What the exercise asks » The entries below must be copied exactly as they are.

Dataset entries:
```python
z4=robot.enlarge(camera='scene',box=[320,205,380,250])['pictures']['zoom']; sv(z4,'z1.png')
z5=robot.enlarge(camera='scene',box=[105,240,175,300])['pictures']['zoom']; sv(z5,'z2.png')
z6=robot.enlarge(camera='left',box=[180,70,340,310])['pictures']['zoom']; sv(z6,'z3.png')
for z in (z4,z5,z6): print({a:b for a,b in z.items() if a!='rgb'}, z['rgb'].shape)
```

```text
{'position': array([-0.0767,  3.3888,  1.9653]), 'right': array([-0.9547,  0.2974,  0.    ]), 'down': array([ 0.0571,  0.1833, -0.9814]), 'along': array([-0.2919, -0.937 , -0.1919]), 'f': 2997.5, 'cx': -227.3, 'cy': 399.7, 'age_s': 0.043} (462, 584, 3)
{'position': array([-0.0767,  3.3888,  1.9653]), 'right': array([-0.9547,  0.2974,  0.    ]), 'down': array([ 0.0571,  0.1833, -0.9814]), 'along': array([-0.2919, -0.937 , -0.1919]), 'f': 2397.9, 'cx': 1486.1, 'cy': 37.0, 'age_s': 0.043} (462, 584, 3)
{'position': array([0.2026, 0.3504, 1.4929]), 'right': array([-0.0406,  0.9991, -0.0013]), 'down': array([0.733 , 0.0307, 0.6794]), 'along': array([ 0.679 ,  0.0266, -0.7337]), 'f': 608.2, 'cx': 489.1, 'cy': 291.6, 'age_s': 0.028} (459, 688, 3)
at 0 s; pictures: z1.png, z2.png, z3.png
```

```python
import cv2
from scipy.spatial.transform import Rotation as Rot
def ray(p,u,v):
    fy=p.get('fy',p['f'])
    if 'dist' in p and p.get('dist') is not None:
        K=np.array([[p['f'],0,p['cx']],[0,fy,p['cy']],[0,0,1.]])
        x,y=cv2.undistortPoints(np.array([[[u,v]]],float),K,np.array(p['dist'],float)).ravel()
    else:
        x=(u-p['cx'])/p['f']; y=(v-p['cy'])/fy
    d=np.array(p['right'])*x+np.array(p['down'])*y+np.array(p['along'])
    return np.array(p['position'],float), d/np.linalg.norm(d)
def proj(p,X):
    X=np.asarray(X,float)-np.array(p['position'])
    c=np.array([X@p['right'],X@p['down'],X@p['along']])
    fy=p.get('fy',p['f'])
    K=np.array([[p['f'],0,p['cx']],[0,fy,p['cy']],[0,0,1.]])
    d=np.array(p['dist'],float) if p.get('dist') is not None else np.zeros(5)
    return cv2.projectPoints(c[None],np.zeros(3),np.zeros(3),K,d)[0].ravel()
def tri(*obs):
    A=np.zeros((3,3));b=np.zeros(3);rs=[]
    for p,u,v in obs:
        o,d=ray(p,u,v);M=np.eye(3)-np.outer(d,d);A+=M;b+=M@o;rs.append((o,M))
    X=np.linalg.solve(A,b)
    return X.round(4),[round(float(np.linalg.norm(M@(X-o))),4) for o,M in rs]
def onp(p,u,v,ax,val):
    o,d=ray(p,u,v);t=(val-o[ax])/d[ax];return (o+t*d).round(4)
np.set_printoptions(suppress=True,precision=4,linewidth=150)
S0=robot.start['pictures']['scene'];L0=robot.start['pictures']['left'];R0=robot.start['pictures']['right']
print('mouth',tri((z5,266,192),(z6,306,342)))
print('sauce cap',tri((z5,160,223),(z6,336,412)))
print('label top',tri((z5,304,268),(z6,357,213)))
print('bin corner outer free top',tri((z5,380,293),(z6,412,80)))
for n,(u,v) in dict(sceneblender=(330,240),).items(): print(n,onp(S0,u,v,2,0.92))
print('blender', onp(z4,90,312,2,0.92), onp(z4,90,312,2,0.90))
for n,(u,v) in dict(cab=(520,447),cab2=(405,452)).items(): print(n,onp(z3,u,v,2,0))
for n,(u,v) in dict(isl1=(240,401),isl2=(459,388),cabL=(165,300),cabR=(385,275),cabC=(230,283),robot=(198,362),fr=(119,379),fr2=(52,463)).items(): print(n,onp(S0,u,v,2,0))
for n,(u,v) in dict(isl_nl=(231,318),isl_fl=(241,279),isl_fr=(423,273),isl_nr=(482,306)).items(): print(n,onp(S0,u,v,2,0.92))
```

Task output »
```python
z4=robot.enlarge(camera='scene',box=[320,205,380,250])['pictures']['zoom']; sv(z4,'z1.png')
z5=robot.enlarge(camera='scene',box=[105,240,175,300])['pictures']['zoom']; sv(z5,'z2.png')
z6=robot.enlarge(camera='left',box=[180,70,340,310])['pictures']['zoom']; sv(z6,'z3.png')
for z in (z4,z5,z6): print({a:b for a,b in z.items() if a!='rgb'}, z['rgb'].shape)
```

```text
{'position': array([-0.0767,  3.3888,  1.9653]), 'right': array([-0.9547,  0.2974,  0.    ]), 'down': array([ 0.0571,  0.1833, -0.9814]), 'along': array([-0.2919, -0.937 , -0.1919]), 'f': 2997.5, 'cx': -227.3, 'cy': 399.7, 'age_s': 0.043} (462, 584, 3)
{'position': array([-0.0767,  3.3888,  1.9653]), 'right': array([-0.9547,  0.2974,  0.    ]), 'down': array([ 0.0571,  0.1833, -0.9814]), 'along': array([-0.2919, -0.937 , -0.1919]), 'f': 2397.9, 'cx': 1486.1, 'cy': 37.0, 'age_s': 0.043} (462, 584, 3)
{'position': array([0.2026, 0.3504, 1.4929]), 'right': array([-0.0406,  0.9991, -0.0013]), 'down': array([0.733 , 0.0307, 0.6794]), 'along': array([ 0.679 ,  0.0266, -0.7337]), 'f': 608.2, 'cx': 489.1, 'cy': 291.6, 'age_s': 0.028} (459, 688, 3)
at 0 s; pictures: z1.png, z2.png, z3.png
```

```python
import cv2
from scipy.spatial.transform import Rotation as Rot
def ray(p,u,v):
    fy=p.get('fy',p['f'])
    if 'dist' in p and p.get('dist') is not None:
        K=np.array([[p['f'],0,p['cx']],[0,fy,p['cy']],[0,0,1.]])
        x,y=cv2.undistortPoints(np.array([[[u,v]]],float),K,np.array(p['dist'],float)).ravel()
    else:
        x=(u-p['cx'])/p['f']; y=(v-p['cy'])/fy
    d=np.array(p['right'])*x+np.array(p['down'])*y+np.array(p['along'])
    return np.array(p['position'],float), d/np.linalg.norm(d)
def proj(p,X):
    X=np.asarray(X,float)-np.array(p['position'])
    c=np.array([X@p['right'],X@p['down'],X@p['along']])
    fy=p.get('fy',p['f'])
    K=np.array([[p['f'],0,p['cx']],[0,fy,p['cy']],[0,0,1.]])
    d=np.array(p['dist'],float) if p.get('dist') is not None else np.zeros(5)
    return cv2.projectPoints(c[None],np.zeros(3),np.zeros(3),K,d)[0].ravel()
def tri(*obs):
    A=np.zeros((3,3));b=np.zeros(3);rs=[]
    for p,u,v in obs:
        o,d=ray(p,u,v);M=np.eye(3)-np.outer(d,d);A+=M;b+=M@o;rs.append((o,M))
    X=np.linalg.solve(A,b)
    return X.round(4),[round(float(np.linalg.norm(M@(X-o))),4) for o,M in rs]
def onp(p,u,v,ax,val):
    o,d=ray(p,u,v);t=(val-o[ax])/d[ax];return (o+t*d).round(4)
np.set_printoptions(suppress=True,precision=4,linewidth=150)
S0=robot.start['pictures']['scene'];L0=robot.start['pictures']['left'];R0=robot.start['pictures']['right']
print('mouth',tri((z5,266,192),(z6,306,342)))
print('sauce cap',tri((z5,160,223),(z6,336,412)))
print('label top',tri((z5,304,268),(z6,357,213)))
print('bin corner outer free top',tri((z5,380,293),(z6,412,80)))
for n,(u,v) in dict(sceneblender=(330,240),).items(): print(n,onp(S0,u,v,2,0.92))
print('blender', onp(z4,90,312,2,0.92), onp(z4,90,312,2,0.90))
for n,(u,v) in dict(cab=(520,447),cab2=(405,452)).items(): print(n,onp(z3,u,v,2,0))
for n,(u,v) in dict(isl1=(240,401),isl2=(459,388),cabL=(165,300),cabR=(385,275),cabC=(230,283),robot=(198,362),fr=(119,379),fr2=(52,463)).items(): print(n,onp(S0,u,v,2,0))
for n,(u,v) in dict(isl_nl=(231,318),isl_fl=(241,279),isl_fr=(423,273),isl_nr=(482,306)).items(): print(n,onp(S0,u,v,2,0.92))
```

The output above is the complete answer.